На помин Трофимовой души Лавр ночью разрыл схрон в углу огорода, вытащил полведра картошки, тетя сварила. Ольга взяла в руку горячую порепанную картофелину и вдруг ясно поняла, что прежде был у нее дядька Трофим – живой, веселый, грозный, каждым движением властно приближавший к себе весь окрестный мир, – а теперь вместо него вот эта картошка, и это навсегда!.. Выронила, расплакалась, и дядька Лавр сначала бранил ее, что едой не дорожит, а потом посадил на колени, прижал к себе и стал кашлять и отворачиваться…
В конце концов она успокоилась, но долго еще потом время от времени вспоминала и вздрагивала – как же так? не будет больше дядьки Трофима? не сможет он подкинуть ее выше яблонь и крыш?.. Его образ постепенно терял четкость очертаний, туманился, как туманится вечером луг, когда в зыблющихся белых пластах можно увидеть что угодно – вот, кажется, белобородый человек в белой рубахе стоит и смотрит на тебя!.. вот белая лошадь медленно прошла, понуро опустив голову и растрепанную белую гриву – и растаяла, разошлась волоконцами тумана… вот с беззвучным шорохом, неслышно роняя капли с мокрых листьев травы, пробежал белый мальчик в белом картузе, оглянулся напоследок, так же беззвучно смеясь, и пропал на берегу белой реки…
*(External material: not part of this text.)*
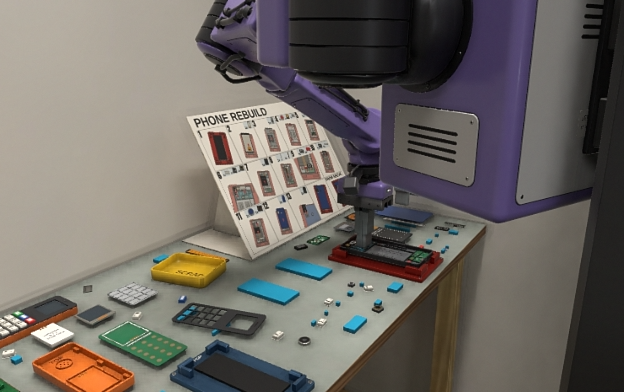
Так же и дядька Трофим пропадал, истаивал в ее памяти – туманилось и гасло все то неясное, зыбкое, странное, что могла она, ребенок, вообразить о его дальней жизни в сказочном и страшном Туркестане…
Туркестан
Яблони, груши и урючины сбросили цвет довольно давно, однако в пряном воздухе еще витало его призрачное веяние, а то еще в пиалу слетал, кружась, ненадолго забытый временем душистый лепесток.
В прохладной тени загородного сада чуть поодаль друг от друга (должно быть, чтобы одна беседа не мешала другой) стояло штук шесть квадратных узбекских топчанов – катов, застеленных курпачами и одеялами. На одном из них и расположились.
ТАШКЕНТ, АПРЕЛЬ 1929 г.
Компания собралась небольшая – сам Трофим, затем Трещатко (его заместитель, командир первого орудия), замкомроты Безрук и Звонников. Звонников был той же роты замкомвзвода, и выходило, что взяли его немного не по чину. Но уж больно славно он, москвич из заводских, пел хорошие песни – это во-первых. А во-вторых, в застолье всегда хорошо иметь младшего. Ну, чтобы, скажем, чай разливал – да и вообще.
Именно поэтому Трофим, если б на самом деле нужно было проведать кухонные дела или что-нибудь там спроворить, послал бы по этой надобности именно Звонникова, и Звонников отлично бы все спроворил и разведал.